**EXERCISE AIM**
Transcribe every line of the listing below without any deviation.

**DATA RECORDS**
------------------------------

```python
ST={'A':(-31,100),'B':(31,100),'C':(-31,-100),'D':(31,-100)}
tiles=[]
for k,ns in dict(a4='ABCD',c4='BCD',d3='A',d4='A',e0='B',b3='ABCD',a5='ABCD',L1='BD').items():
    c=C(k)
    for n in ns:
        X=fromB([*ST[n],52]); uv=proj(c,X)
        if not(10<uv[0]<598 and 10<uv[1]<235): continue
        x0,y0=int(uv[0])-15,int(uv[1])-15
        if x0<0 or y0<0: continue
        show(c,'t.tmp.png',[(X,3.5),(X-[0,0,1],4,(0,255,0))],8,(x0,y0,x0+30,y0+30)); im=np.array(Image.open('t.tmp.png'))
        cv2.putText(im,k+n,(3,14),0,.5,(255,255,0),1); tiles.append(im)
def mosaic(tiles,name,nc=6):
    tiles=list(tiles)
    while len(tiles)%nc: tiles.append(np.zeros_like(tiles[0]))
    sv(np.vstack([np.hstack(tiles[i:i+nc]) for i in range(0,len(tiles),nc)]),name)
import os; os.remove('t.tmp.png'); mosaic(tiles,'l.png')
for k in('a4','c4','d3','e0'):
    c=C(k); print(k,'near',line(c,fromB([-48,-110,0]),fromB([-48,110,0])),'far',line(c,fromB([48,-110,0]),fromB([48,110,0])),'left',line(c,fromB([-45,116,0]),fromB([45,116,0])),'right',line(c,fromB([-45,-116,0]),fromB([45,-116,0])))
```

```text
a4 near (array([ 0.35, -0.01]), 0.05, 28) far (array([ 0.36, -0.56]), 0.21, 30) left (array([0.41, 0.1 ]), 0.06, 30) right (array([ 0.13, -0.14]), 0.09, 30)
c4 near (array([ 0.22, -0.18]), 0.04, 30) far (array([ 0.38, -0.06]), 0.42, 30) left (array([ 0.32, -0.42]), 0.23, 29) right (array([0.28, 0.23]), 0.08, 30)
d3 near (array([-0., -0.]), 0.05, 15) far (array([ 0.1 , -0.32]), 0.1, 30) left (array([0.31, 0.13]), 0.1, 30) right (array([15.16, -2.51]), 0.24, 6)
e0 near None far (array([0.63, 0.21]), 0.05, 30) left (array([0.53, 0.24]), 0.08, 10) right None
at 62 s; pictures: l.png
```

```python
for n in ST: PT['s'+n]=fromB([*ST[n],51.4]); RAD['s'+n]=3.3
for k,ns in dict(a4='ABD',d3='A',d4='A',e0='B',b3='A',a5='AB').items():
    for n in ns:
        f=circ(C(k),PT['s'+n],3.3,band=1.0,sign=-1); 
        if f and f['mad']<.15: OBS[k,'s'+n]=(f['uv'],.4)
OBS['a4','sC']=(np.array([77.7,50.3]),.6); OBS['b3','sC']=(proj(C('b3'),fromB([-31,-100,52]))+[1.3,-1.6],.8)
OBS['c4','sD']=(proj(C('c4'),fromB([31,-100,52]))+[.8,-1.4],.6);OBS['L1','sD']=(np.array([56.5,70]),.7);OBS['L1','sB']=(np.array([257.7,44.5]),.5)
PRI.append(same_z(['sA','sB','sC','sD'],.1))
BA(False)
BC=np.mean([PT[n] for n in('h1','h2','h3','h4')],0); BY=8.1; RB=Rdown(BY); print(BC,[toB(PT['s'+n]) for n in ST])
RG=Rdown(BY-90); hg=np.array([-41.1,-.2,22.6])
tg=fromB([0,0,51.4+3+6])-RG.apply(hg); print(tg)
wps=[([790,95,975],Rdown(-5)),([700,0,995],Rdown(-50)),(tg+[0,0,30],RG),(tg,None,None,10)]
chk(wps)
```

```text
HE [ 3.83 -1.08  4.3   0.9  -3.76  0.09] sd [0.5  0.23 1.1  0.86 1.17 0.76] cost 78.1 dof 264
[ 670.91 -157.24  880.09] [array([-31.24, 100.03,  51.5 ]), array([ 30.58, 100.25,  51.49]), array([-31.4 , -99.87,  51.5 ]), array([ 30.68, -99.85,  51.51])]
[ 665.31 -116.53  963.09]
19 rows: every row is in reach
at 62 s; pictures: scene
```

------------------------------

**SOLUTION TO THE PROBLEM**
```python
ST={'A':(-31,100),'B':(31,100),'C':(-31,-100),'D':(31,-100)}
tiles=[]
for k,ns in dict(a4='ABCD',c4='BCD',d3='A',d4='A',e0='B',b3='ABCD',a5='ABCD',L1='BD').items():
    c=C(k)
    for n in ns:
        X=fromB([*ST[n],52]); uv=proj(c,X)
        if not(10<uv[0]<598 and 10<uv[1]<235): continue
        x0,y0=int(uv[0])-15,int(uv[1])-15
        if x0<0 or y0<0: continue
        show(c,'t.tmp.png',[(X,3.5),(X-[0,0,1],4,(0,255,0))],8,(x0,y0,x0+30,y0+30)); im=np.array(Image.open('t.tmp.png'))
        cv2.putText(im,k+n,(3,14),0,.5,(255,255,0),1); tiles.append(im)
def mosaic(tiles,name,nc=6):
    tiles=list(tiles)
    while len(tiles)%nc: tiles.append(np.zeros_like(tiles[0]))
    sv(np.vstack([np.hstack(tiles[i:i+nc]) for i in range(0,len(tiles),nc)]),name)
import os; os.remove('t.tmp.png'); mosaic(tiles,'l.png')
for k in('a4','c4','d3','e0'):
    c=C(k); print(k,'near',line(c,fromB([-48,-110,0]),fromB([-48,110,0])),'far',line(c,fromB([48,-110,0]),fromB([48,110,0])),'left',line(c,fromB([-45,116,0]),fromB([45,116,0])),'right',line(c,fromB([-45,-116,0]),fromB([45,-116,0])))
```

```text
a4 near (array([ 0.35, -0.01]), 0.05, 28) far (array([ 0.36, -0.56]), 0.21, 30) left (array([0.41, 0.1 ]), 0.06, 30) right (array([ 0.13, -0.14]), 0.09, 30)
c4 near (array([ 0.22, -0.18]), 0.04, 30) far (array([ 0.38, -0.06]), 0.42, 30) left (array([ 0.32, -0.42]), 0.23, 29) right (array([0.28, 0.23]), 0.08, 30)
d3 near (array([-0., -0.]), 0.05, 15) far (array([ 0.1 , -0.32]), 0.1, 30) left (array([0.31, 0.13]), 0.1, 30) right (array([15.16, -2.51]), 0.24, 6)
e0 near None far (array([0.63, 0.21]), 0.05, 30) left (array([0.53, 0.24]), 0.08, 10) right None
at 62 s; pictures: l.png
```

```python
for n in ST: PT['s'+n]=fromB([*ST[n],51.4]); RAD['s'+n]=3.3
for k,ns in dict(a4='ABD',d3='A',d4='A',e0='B',b3='A',a5='AB').items():
    for n in ns:
        f=circ(C(k),PT['s'+n],3.3,band=1.0,sign=-1); 
        if f and f['mad']<.15: OBS[k,'s'+n]=(f['uv'],.4)
OBS['a4','sC']=(np.array([77.7,50.3]),.6); OBS['b3','sC']=(proj(C('b3'),fromB([-31,-100,52]))+[1.3,-1.6],.8)
OBS['c4','sD']=(proj(C('c4'),fromB([31,-100,52]))+[.8,-1.4],.6);OBS['L1','sD']=(np.array([56.5,70]),.7);OBS['L1','sB']=(np.array([257.7,44.5]),.5)
PRI.append(same_z(['sA','sB','sC','sD'],.1))
BA(False)
BC=np.mean([PT[n] for n in('h1','h2','h3','h4')],0); BY=8.1; RB=Rdown(BY); print(BC,[toB(PT['s'+n]) for n in ST])
RG=Rdown(BY-90); hg=np.array([-41.1,-.2,22.6])
tg=fromB([0,0,51.4+3+6])-RG.apply(hg); print(tg)
wps=[([790,95,975],Rdown(-5)),([700,0,995],Rdown(-50)),(tg+[0,0,30],RG),(tg,None,None,10)]
chk(wps)
```

```text
HE [ 3.83 -1.08  4.3   0.9  -3.76  0.09] sd [0.5  0.23 1.1  0.86 1.17 0.76] cost 78.1 dof 264
[ 670.91 -157.24  880.09] [array([-31.24, 100.03,  51.5 ]), array([ 30.58, 100.25,  51.49]), array([-31.4 , -99.87,  51.5 ]), array([ 30.68, -99.85,  51.51])]
[ 665.31 -116.53  963.09]
19 rows: every row is in reach
at 62 s; pictures: scene
```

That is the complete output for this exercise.